375ml uncooked macaroni (1½ cup)
5ml oil, canola or olive
1 medium onion, peeled and chopped
1 clove garlic, crushed
125ml mushrooms, finely sliced (½ cup)
450g chicken breasts, skinned and thinly sliced (3 breasts)
250ml chicken/home-made stock (1 cup)
2.5ml mixed (dried) herbs (½ teaspoon)
30ml fresh parsley, finely chopped (2 tablespoons)
60ml uncooked split lentils (4 tablespoons)
15ml Worcestershire sauce (1 tbsp.) (optional)
1.25ml salt (¼ teaspoon)
Black pepper to taste
250ml skimmed or fat-free milk (1 cup)
2,5ml mustard powder (½ teaspoon)
30ml cake flour (2 tablespoon)
500ml mixed vegetables, frozen or fresh (2 cups)
1 tomato, thinly sliced
100g low-fat Cheddar, Gouda or mozzarella cheese, grated (1 cup grated)

Method

  1. Boil the macaroni in plenty of lightly salted water until al dente. Drain and set aside.
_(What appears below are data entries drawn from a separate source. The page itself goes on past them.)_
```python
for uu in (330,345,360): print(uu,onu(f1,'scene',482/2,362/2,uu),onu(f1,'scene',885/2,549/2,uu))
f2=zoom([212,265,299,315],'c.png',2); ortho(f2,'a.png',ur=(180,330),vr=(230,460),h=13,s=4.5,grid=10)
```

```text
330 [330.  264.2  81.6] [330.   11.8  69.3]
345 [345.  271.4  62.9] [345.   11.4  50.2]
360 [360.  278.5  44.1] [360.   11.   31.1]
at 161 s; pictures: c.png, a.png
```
  2. Heat the oil and fry the onion until transparent, stirring continuously.
  3. Add the garlic, mushroom and chicken slices. Stir-fry over lower heat until the chicken changes colour.
  4. Moisten the mixture with the 250ml chicken/home-made stock.
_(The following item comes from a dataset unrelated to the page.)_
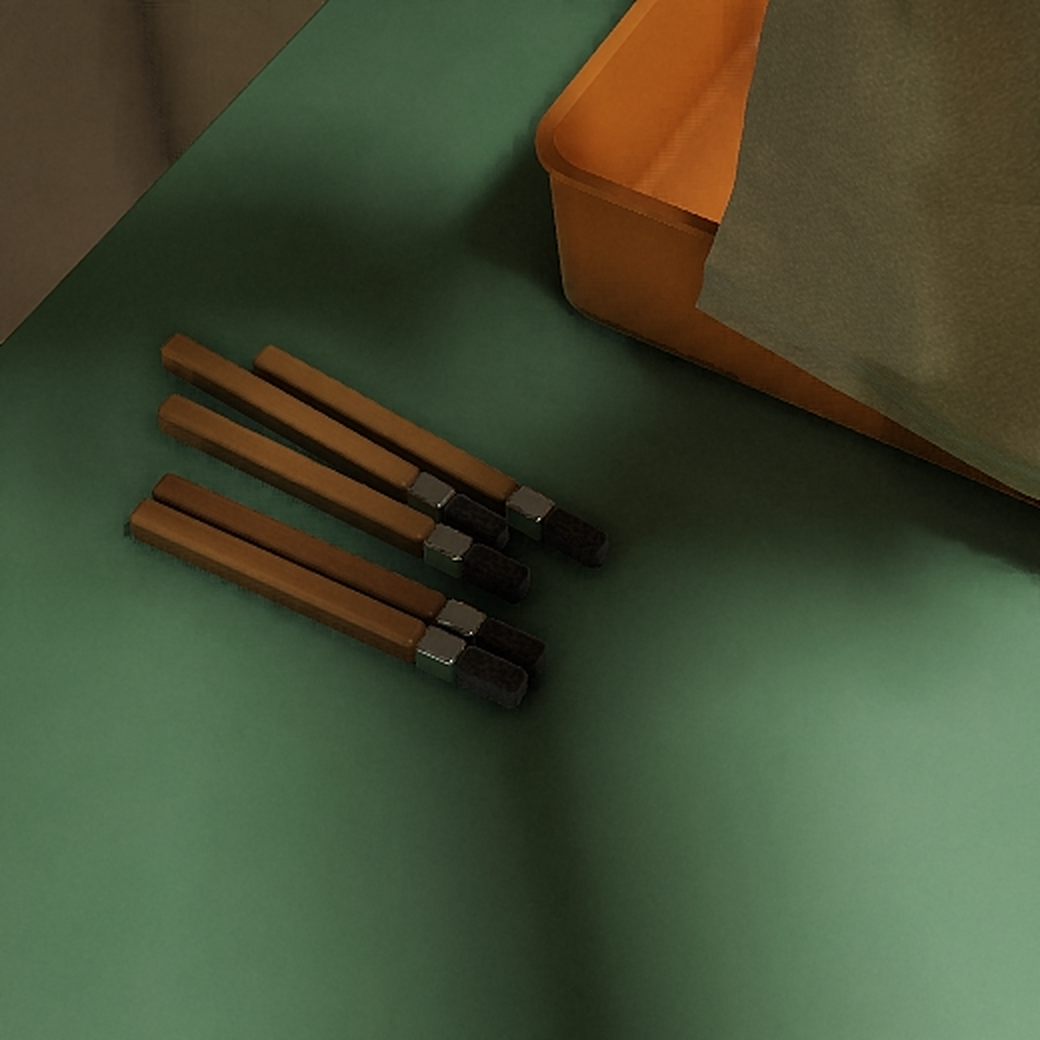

  5. Add the herbs, chopped parsley, split lentils and Worcestershire sauce and season to taste.
  6. Simmer the mixture for 30 minutes, until the split lentils are soft.
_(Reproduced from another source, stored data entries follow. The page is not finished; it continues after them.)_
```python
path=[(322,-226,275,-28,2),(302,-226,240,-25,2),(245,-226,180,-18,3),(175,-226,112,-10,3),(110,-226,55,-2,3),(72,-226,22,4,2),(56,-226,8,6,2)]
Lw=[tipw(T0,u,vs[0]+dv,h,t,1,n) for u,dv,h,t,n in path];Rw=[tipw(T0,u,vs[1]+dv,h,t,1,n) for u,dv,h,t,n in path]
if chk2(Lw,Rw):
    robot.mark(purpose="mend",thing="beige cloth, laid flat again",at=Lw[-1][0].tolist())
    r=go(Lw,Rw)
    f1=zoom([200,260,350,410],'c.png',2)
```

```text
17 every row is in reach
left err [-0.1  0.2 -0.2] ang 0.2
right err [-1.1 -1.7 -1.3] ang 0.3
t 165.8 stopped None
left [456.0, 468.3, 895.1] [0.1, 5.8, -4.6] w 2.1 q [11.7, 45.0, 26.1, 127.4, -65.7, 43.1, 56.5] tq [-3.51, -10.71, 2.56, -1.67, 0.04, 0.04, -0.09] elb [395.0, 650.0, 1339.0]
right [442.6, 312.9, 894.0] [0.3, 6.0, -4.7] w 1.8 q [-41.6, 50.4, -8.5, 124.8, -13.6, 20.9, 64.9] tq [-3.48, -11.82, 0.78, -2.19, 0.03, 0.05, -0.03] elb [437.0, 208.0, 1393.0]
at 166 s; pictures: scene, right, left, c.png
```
  7. Meanwhile, preheat the oven to 180 ⁰C.
  8. Add the skimmed milk and mustard powder and stir well.
  9. In a cup or glass, mix the flour with 60ml (4 teaspoons) water to make a smooth paste.
  10. Stir the paste into the chicken mixture and cook over low heat until the sauce thickens.
  11. Add the cooked pasta and mixed vegetables (uncooked), and mix gently.
  12. Spoon into an ovenproof dish (15cm x 30cm). Decorate with tomato slices, then sprinkle the grated cheese evenly over the top.